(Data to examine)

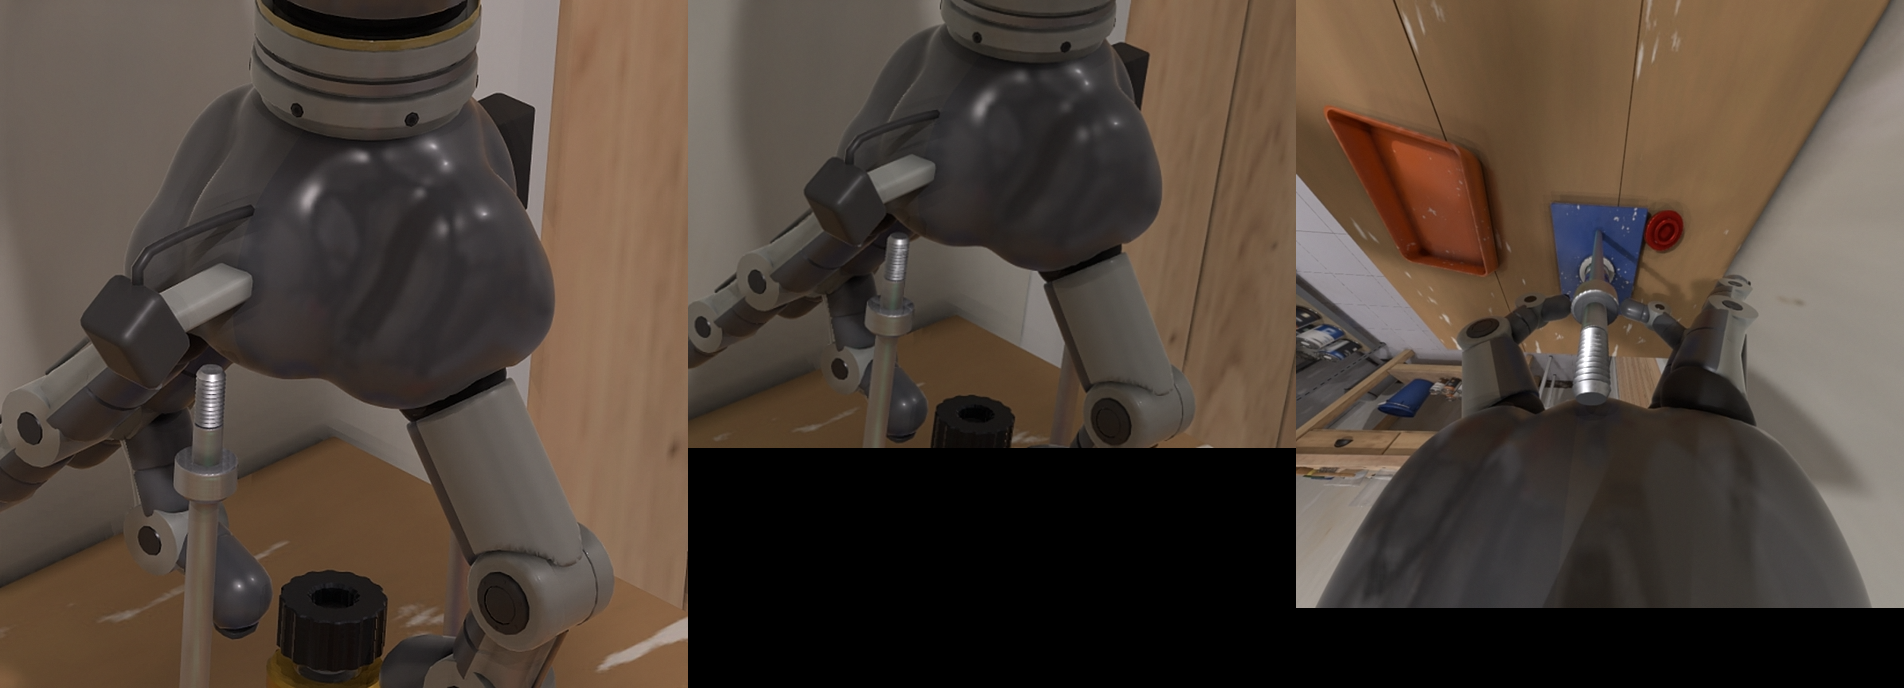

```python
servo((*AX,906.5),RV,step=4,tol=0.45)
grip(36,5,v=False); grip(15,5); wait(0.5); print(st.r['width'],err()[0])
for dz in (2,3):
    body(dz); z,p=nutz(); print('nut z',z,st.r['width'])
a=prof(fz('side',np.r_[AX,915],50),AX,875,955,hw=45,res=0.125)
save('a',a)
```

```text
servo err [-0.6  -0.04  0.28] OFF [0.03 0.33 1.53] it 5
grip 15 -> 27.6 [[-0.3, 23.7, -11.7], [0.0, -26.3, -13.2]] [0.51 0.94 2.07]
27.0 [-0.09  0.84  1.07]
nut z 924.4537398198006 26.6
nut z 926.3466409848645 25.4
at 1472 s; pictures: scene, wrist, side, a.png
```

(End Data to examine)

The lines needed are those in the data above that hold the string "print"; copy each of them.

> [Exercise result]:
grip(36,5,v=False); grip(15,5); wait(0.5); print(st.r['width'],err()[0])
    body(dz); z,p=nutz(); print('nut z',z,st.r['width'])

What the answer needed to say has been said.